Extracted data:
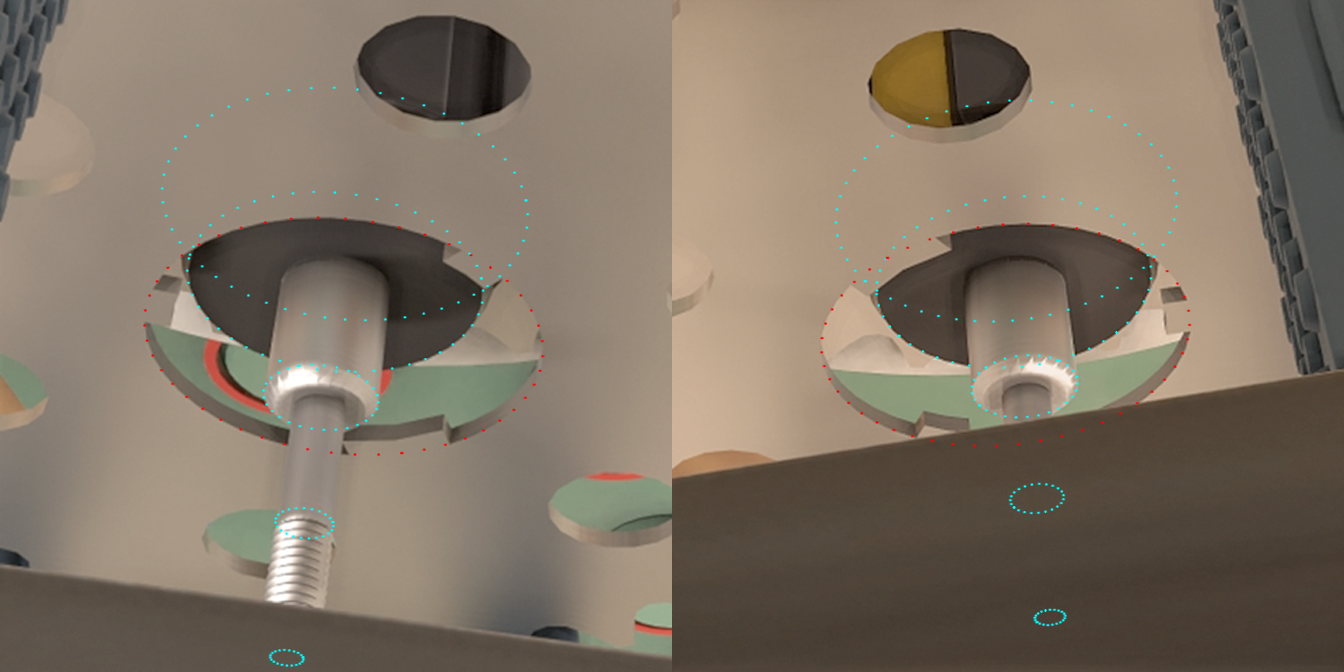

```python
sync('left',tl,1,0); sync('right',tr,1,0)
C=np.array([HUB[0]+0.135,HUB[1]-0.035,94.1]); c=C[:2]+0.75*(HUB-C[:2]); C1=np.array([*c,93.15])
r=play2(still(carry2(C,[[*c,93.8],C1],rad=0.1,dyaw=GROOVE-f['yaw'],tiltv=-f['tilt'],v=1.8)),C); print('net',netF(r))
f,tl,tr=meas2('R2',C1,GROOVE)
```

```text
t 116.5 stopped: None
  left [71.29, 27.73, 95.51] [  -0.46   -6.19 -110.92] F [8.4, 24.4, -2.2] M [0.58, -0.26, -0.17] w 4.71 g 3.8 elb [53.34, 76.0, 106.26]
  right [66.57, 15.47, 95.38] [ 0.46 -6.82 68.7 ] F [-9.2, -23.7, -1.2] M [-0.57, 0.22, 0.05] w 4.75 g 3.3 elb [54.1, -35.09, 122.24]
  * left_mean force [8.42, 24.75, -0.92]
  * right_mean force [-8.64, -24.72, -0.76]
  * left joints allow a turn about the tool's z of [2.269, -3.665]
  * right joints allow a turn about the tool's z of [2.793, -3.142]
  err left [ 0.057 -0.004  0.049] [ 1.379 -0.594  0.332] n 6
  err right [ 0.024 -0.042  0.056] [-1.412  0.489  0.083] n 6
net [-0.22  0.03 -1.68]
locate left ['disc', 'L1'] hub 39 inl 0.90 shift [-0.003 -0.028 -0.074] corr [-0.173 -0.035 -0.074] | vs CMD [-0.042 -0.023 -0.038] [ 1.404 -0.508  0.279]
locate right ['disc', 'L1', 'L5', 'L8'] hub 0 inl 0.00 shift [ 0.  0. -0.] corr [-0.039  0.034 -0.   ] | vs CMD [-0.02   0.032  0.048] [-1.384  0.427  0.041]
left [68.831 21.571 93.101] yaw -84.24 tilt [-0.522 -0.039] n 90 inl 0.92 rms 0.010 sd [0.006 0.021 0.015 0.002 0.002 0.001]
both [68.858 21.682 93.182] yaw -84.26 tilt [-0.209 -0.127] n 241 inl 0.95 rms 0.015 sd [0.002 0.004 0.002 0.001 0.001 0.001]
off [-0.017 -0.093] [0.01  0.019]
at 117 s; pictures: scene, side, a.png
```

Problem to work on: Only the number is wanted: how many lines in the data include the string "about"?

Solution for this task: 2